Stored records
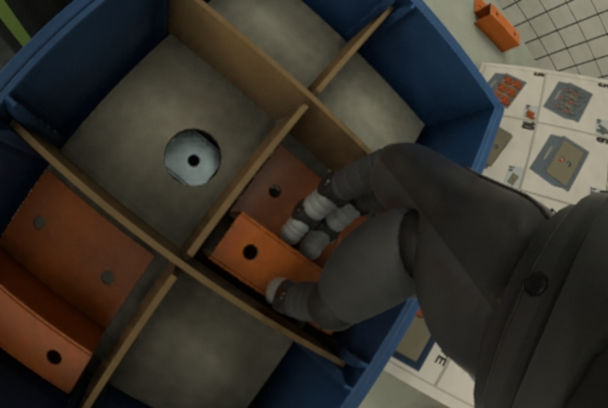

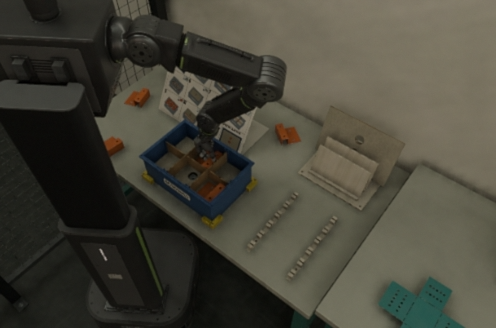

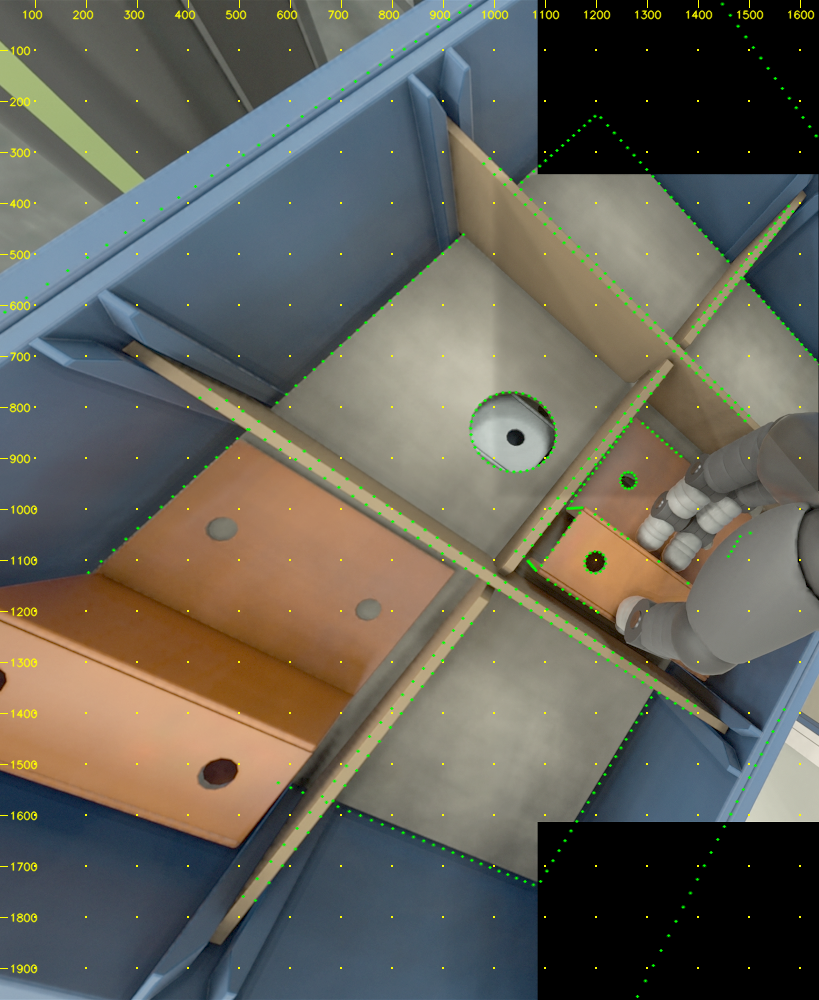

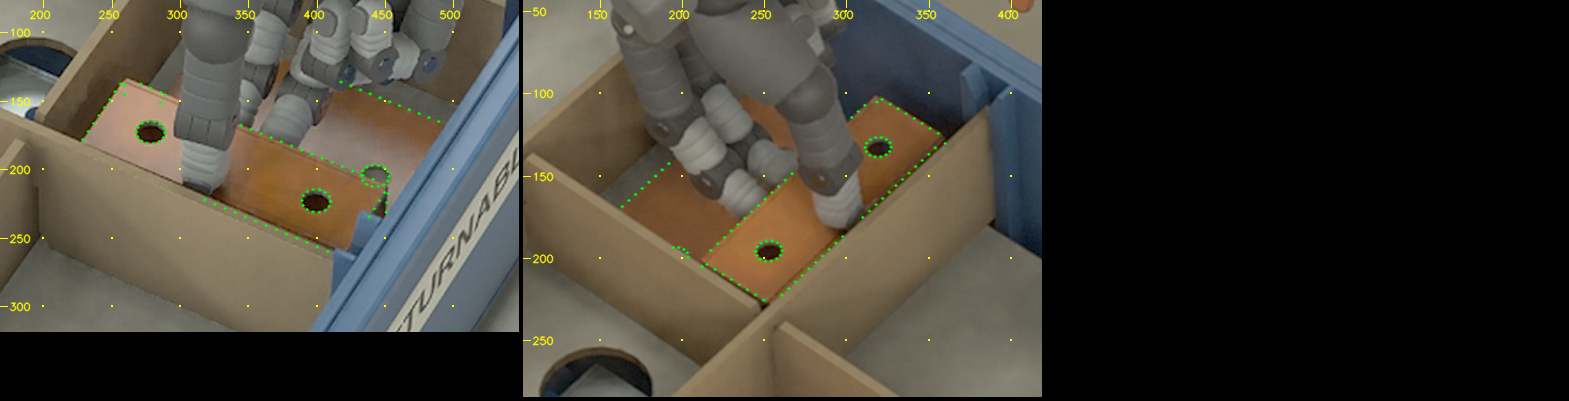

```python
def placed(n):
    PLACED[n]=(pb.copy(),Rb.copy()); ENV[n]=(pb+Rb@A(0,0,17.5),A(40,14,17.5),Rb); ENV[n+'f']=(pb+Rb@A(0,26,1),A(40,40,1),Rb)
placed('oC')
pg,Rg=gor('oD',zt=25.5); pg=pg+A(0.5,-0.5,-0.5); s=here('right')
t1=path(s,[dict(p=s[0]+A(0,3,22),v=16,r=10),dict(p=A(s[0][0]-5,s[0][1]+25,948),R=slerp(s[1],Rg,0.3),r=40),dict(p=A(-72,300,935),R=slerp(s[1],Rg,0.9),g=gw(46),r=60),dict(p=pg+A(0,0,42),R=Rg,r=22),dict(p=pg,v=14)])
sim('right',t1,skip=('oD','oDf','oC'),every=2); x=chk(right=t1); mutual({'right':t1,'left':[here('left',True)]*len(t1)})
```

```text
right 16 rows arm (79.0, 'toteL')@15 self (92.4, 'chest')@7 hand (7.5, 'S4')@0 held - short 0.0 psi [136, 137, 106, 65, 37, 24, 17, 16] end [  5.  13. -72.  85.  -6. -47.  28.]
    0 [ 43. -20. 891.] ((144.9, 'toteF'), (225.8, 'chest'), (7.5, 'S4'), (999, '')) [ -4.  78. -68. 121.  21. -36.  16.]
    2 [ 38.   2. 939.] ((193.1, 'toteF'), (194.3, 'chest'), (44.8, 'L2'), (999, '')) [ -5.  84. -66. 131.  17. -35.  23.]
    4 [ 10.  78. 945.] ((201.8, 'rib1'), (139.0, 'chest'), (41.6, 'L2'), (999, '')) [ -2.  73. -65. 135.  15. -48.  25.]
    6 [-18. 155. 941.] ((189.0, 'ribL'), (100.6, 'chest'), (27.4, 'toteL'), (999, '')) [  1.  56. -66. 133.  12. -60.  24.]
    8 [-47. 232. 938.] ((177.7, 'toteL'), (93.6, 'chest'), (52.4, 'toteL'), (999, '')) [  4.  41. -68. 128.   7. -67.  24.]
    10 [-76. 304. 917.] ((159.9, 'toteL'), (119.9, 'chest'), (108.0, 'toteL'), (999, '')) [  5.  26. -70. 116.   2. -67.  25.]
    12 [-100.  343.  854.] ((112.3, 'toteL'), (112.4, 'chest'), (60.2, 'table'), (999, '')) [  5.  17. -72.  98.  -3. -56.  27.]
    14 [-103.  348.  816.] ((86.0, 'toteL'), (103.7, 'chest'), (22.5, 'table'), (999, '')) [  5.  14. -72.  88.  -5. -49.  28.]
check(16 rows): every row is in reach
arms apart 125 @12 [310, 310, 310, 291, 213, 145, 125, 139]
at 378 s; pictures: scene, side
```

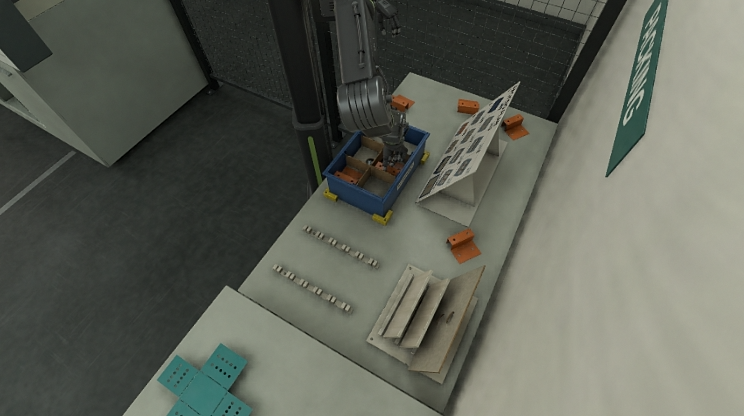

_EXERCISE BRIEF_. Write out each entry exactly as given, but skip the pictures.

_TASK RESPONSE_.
```python
def placed(n):
    PLACED[n]=(pb.copy(),Rb.copy()); ENV[n]=(pb+Rb@A(0,0,17.5),A(40,14,17.5),Rb); ENV[n+'f']=(pb+Rb@A(0,26,1),A(40,40,1),Rb)
placed('oC')
pg,Rg=gor('oD',zt=25.5); pg=pg+A(0.5,-0.5,-0.5); s=here('right')
t1=path(s,[dict(p=s[0]+A(0,3,22),v=16,r=10),dict(p=A(s[0][0]-5,s[0][1]+25,948),R=slerp(s[1],Rg,0.3),r=40),dict(p=A(-72,300,935),R=slerp(s[1],Rg,0.9),g=gw(46),r=60),dict(p=pg+A(0,0,42),R=Rg,r=22),dict(p=pg,v=14)])
sim('right',t1,skip=('oD','oDf','oC'),every=2); x=chk(right=t1); mutual({'right':t1,'left':[here('left',True)]*len(t1)})
```

```text
right 16 rows arm (79.0, 'toteL')@15 self (92.4, 'chest')@7 hand (7.5, 'S4')@0 held - short 0.0 psi [136, 137, 106, 65, 37, 24, 17, 16] end [  5.  13. -72.  85.  -6. -47.  28.]
    0 [ 43. -20. 891.] ((144.9, 'toteF'), (225.8, 'chest'), (7.5, 'S4'), (999, '')) [ -4.  78. -68. 121.  21. -36.  16.]
    2 [ 38.   2. 939.] ((193.1, 'toteF'), (194.3, 'chest'), (44.8, 'L2'), (999, '')) [ -5.  84. -66. 131.  17. -35.  23.]
    4 [ 10.  78. 945.] ((201.8, 'rib1'), (139.0, 'chest'), (41.6, 'L2'), (999, '')) [ -2.  73. -65. 135.  15. -48.  25.]
    6 [-18. 155. 941.] ((189.0, 'ribL'), (100.6, 'chest'), (27.4, 'toteL'), (999, '')) [  1.  56. -66. 133.  12. -60.  24.]
    8 [-47. 232. 938.] ((177.7, 'toteL'), (93.6, 'chest'), (52.4, 'toteL'), (999, '')) [  4.  41. -68. 128.   7. -67.  24.]
    10 [-76. 304. 917.] ((159.9, 'toteL'), (119.9, 'chest'), (108.0, 'toteL'), (999, '')) [  5.  26. -70. 116.   2. -67.  25.]
    12 [-100.  343.  854.] ((112.3, 'toteL'), (112.4, 'chest'), (60.2, 'table'), (999, '')) [  5.  17. -72.  98.  -3. -56.  27.]
    14 [-103.  348.  816.] ((86.0, 'toteL'), (103.7, 'chest'), (22.5, 'table'), (999, '')) [  5.  14. -72.  88.  -5. -49.  28.]
check(16 rows): every row is in reach
arms apart 125 @12 [310, 310, 310, 291, 213, 145, 125, 139]
at 378 s; pictures: scene, side
```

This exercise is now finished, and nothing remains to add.